I had no idea this was going on. Thanks for the informative article.

11:56AM PDT on Apr 18, 2013

LiveScience, April 16, 2013

Lead Ammo Poisons Condors in Grand Canyon
By Douglas Main
Critically endangered condors that live near the Grand Canyon are being poisoned by lead used in ammunition, according to the Center for Biological Diversity, an environmental group. So far this year, seven out of the 80 California condors that live in the area have died, and three of these deaths have been "definitively linked to lead poisoning from ingesting spent lead ammunition fragments in carrion, and lead poisoning is suspected in the other four deaths," according to the group.
These raptors, the largest birds in North America, are especially vulnerable to poisoning from ammunition because they feed on dead animals, which have often been shot by hunters using lead bullets and shotgun pellets, studies on the birds have shown. The lead can then concentrate in their bodies, to devastating effect.
"Lead is dangerous to people and wildlife, even at very low levels, which is why it is critical that we take mandatory actions to remove it from ammunition and require less toxic alternatives," said Sandy Bahr, with the Sierra Club, in the statement.

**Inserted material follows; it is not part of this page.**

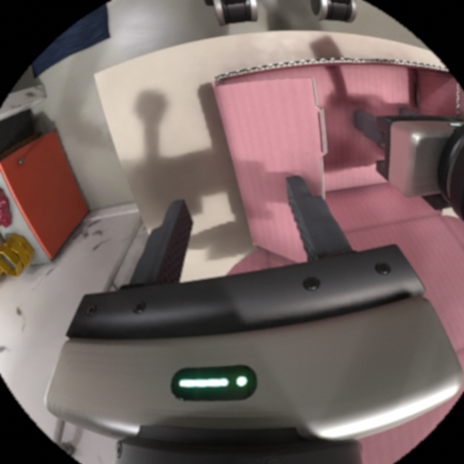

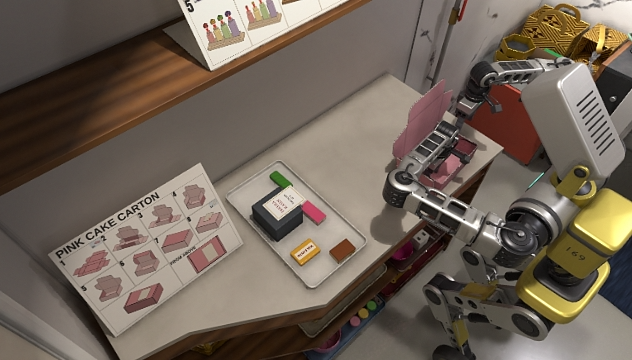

8:55AM PDT on Mar 24, 2013

thanks for sharing :)

4:11AM PDT on Mar 10, 2013

The NRA are a gang of depraved dangerous criminals and they should be treated for what they are..a criminal gang and domestic terrorist organization. All criminals calling themselves "hunters" that follow that immoral depraved organization also should be locked up for life.

2:32PM PST on Mar 9, 2013

How tragic. :(

8:09PM PST on Mar 8, 2013

Isn't it bad enough that you have to kill anything but is it necessary to try and kill as much as possible with one bullet?

10:20PM PST on Mar 1, 2013

Just ban it and take the lead.

1:40PM PST on Mar 1, 2013

Should California ban lead ammunition? yes and so should every state in the disunion.

10:19PM PST on Feb 28, 2013

We must protect all the beautiful creatures of this earth. We are only as good as this.